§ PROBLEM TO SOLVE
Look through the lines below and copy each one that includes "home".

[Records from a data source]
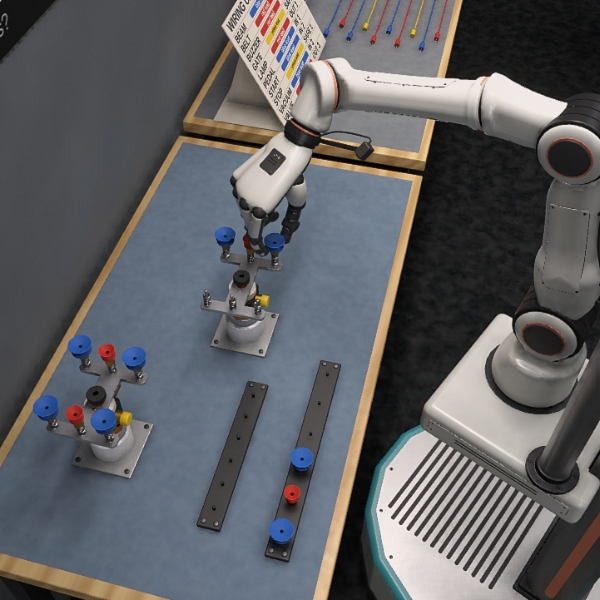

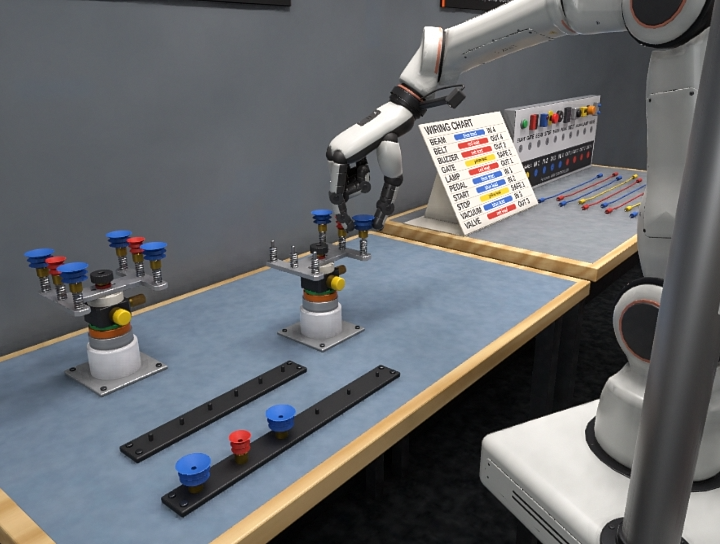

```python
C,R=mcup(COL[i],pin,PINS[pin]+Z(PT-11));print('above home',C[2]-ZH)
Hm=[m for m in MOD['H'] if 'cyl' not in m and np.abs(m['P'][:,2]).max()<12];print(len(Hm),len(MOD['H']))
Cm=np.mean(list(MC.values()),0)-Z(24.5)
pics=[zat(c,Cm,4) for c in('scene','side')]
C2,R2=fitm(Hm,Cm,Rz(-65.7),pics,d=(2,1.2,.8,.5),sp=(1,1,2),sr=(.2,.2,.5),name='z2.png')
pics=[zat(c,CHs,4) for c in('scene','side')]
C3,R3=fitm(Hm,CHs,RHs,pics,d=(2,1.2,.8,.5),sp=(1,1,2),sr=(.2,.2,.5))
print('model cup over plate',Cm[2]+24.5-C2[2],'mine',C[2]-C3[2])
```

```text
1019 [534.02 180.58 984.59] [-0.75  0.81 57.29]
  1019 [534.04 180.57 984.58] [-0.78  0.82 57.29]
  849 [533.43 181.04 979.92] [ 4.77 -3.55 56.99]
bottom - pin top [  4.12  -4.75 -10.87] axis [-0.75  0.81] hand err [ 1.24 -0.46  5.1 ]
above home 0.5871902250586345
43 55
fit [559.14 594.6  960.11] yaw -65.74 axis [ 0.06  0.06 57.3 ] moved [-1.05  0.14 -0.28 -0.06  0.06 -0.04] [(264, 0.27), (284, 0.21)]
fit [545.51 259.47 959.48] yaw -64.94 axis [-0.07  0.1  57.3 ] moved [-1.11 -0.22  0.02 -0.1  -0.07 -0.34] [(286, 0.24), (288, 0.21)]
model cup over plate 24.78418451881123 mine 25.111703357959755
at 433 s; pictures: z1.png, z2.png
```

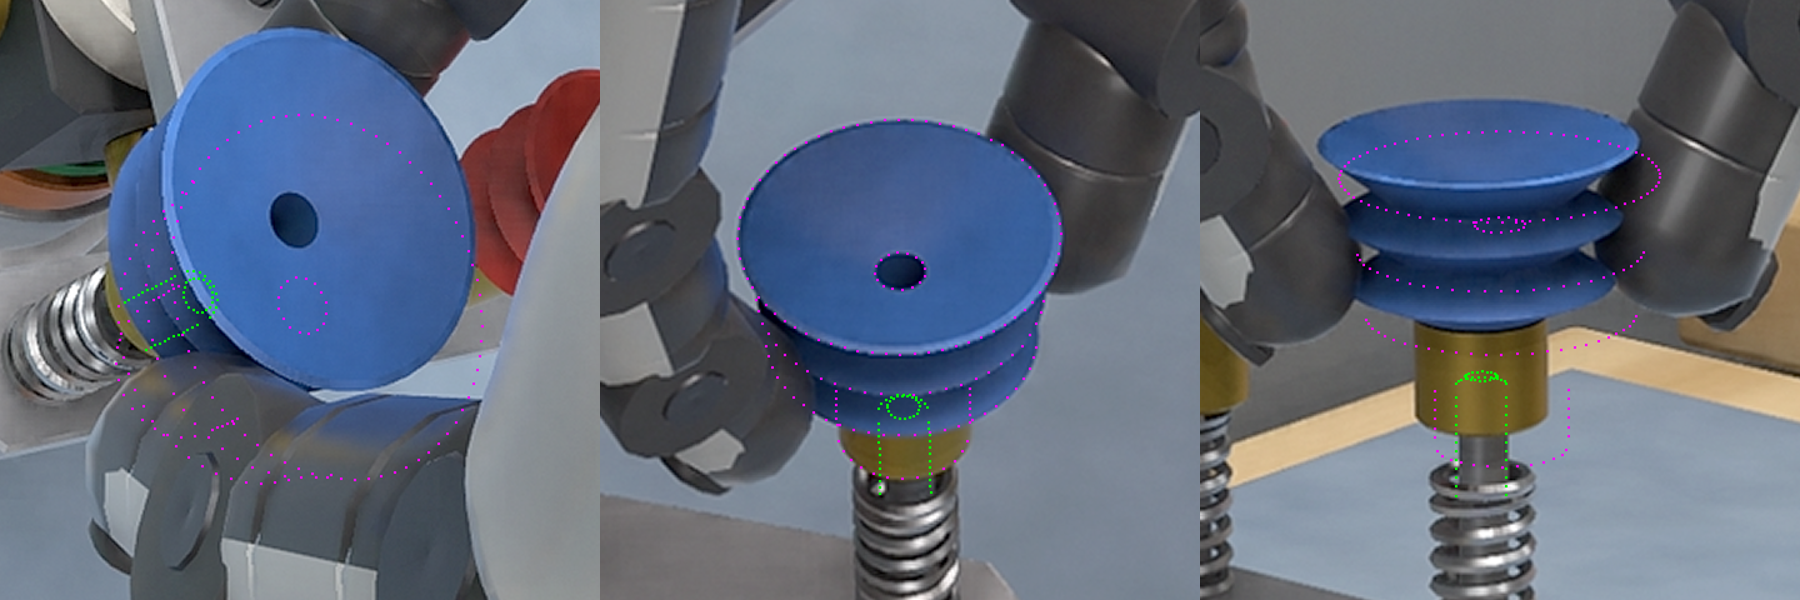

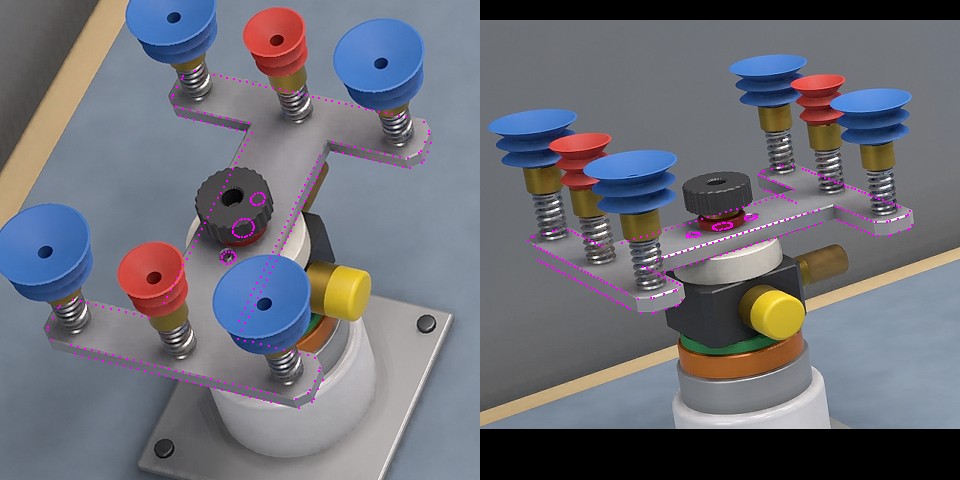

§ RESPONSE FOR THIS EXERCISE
C,R=mcup(COL[i],pin,PINS[pin]+Z(PT-11));print('above home',C[2]-ZH)
above home 0.5871902250586345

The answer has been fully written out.